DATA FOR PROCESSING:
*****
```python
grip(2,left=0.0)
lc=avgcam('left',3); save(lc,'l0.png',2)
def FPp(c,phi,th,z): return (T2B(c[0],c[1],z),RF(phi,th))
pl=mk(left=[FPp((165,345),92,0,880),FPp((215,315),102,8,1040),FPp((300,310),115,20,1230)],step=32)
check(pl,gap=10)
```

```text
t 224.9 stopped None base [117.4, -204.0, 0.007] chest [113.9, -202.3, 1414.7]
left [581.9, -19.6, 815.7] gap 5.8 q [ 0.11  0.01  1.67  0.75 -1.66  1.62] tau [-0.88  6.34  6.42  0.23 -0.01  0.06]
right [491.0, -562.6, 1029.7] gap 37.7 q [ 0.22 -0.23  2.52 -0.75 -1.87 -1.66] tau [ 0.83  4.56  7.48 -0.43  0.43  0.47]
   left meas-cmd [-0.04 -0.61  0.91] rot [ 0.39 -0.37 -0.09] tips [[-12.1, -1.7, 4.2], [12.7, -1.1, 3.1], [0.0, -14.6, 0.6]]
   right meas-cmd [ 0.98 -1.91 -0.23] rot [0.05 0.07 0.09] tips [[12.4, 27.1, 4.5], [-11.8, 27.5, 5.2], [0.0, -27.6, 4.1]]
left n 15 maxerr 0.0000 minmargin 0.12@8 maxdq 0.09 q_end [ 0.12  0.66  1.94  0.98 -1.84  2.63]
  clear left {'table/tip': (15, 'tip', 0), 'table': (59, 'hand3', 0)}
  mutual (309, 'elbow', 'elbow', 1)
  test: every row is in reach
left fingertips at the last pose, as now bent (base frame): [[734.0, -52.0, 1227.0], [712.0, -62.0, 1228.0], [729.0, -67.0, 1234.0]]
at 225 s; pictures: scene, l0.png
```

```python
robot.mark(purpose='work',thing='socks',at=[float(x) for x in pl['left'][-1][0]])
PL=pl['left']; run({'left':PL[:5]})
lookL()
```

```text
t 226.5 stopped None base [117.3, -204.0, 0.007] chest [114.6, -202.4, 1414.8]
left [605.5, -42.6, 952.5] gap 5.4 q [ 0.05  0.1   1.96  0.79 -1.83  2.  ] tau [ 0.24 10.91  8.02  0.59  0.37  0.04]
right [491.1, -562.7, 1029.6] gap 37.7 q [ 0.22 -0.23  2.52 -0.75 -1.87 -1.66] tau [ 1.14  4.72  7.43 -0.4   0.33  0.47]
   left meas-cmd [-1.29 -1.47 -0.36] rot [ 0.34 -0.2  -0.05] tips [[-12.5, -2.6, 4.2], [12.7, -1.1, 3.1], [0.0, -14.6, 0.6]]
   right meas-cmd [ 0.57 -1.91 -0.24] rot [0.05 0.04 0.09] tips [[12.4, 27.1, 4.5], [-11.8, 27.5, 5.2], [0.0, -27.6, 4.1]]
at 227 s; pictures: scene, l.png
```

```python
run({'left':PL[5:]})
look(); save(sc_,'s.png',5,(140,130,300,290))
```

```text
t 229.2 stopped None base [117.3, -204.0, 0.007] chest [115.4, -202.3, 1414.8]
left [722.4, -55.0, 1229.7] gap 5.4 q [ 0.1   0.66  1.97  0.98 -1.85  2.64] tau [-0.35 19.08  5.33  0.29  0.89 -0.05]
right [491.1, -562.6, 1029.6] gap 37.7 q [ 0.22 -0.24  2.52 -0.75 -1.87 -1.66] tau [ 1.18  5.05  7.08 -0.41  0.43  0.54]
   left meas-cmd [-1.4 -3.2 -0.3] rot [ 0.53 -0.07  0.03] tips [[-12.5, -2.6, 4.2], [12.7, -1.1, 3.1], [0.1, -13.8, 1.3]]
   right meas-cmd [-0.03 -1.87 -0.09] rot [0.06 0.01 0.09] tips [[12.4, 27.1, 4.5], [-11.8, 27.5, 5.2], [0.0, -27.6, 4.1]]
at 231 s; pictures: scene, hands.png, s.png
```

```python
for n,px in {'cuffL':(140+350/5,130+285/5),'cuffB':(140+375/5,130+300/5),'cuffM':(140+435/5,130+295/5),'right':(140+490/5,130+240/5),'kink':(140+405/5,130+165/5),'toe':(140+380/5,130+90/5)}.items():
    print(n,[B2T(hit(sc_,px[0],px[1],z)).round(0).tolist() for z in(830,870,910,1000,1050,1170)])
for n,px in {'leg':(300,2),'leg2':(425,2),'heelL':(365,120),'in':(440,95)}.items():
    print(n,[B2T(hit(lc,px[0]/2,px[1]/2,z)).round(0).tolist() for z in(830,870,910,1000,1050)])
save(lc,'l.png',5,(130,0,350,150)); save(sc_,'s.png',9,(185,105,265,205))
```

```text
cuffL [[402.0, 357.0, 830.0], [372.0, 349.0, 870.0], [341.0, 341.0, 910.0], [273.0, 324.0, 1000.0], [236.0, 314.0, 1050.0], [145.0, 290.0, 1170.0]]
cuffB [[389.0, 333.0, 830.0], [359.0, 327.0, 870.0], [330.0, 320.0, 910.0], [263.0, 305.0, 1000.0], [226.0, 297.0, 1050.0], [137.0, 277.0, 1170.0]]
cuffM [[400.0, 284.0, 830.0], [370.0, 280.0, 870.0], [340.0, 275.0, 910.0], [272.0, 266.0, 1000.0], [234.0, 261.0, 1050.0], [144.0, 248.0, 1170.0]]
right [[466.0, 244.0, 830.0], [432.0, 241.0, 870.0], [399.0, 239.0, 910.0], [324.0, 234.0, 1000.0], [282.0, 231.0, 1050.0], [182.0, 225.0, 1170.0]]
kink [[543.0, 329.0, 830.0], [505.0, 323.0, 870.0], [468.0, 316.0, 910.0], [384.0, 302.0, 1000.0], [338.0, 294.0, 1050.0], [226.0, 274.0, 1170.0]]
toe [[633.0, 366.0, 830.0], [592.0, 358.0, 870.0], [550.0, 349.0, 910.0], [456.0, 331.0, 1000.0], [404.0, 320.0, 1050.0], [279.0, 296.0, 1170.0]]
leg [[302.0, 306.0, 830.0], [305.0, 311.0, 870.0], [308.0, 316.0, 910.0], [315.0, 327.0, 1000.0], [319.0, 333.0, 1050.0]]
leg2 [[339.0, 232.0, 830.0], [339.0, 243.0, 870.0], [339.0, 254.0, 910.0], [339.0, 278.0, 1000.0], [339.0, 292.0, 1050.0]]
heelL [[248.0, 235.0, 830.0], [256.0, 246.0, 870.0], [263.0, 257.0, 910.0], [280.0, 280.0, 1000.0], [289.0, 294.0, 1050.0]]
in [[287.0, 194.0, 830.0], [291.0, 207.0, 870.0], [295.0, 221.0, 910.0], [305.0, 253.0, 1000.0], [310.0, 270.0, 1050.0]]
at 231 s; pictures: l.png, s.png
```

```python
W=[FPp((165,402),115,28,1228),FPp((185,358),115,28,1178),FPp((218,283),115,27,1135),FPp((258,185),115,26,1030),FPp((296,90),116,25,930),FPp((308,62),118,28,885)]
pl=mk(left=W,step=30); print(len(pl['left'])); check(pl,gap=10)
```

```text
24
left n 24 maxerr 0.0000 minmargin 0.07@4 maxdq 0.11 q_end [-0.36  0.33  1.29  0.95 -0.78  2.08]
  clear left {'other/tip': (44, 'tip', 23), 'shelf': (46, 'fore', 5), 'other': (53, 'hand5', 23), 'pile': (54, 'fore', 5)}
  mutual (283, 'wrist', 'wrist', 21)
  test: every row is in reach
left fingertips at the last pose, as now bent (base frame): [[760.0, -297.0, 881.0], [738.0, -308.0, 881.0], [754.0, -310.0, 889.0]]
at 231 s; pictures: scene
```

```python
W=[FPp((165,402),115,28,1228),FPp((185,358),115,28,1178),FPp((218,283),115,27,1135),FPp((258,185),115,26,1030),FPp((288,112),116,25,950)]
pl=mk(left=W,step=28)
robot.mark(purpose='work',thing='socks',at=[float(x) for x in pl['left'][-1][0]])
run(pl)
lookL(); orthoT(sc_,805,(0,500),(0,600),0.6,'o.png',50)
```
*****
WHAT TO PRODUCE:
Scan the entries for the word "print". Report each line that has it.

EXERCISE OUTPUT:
    print(n,[B2T(hit(sc_,px[0],px[1],z)).round(0).tolist() for z in(830,870,910,1000,1050,1170)])
    print(n,[B2T(hit(lc,px[0]/2,px[1]/2,z)).round(0).tolist() for z in(830,870,910,1000,1050)])
pl=mk(left=W,step=30); print(len(pl['left'])); check(pl,gap=10)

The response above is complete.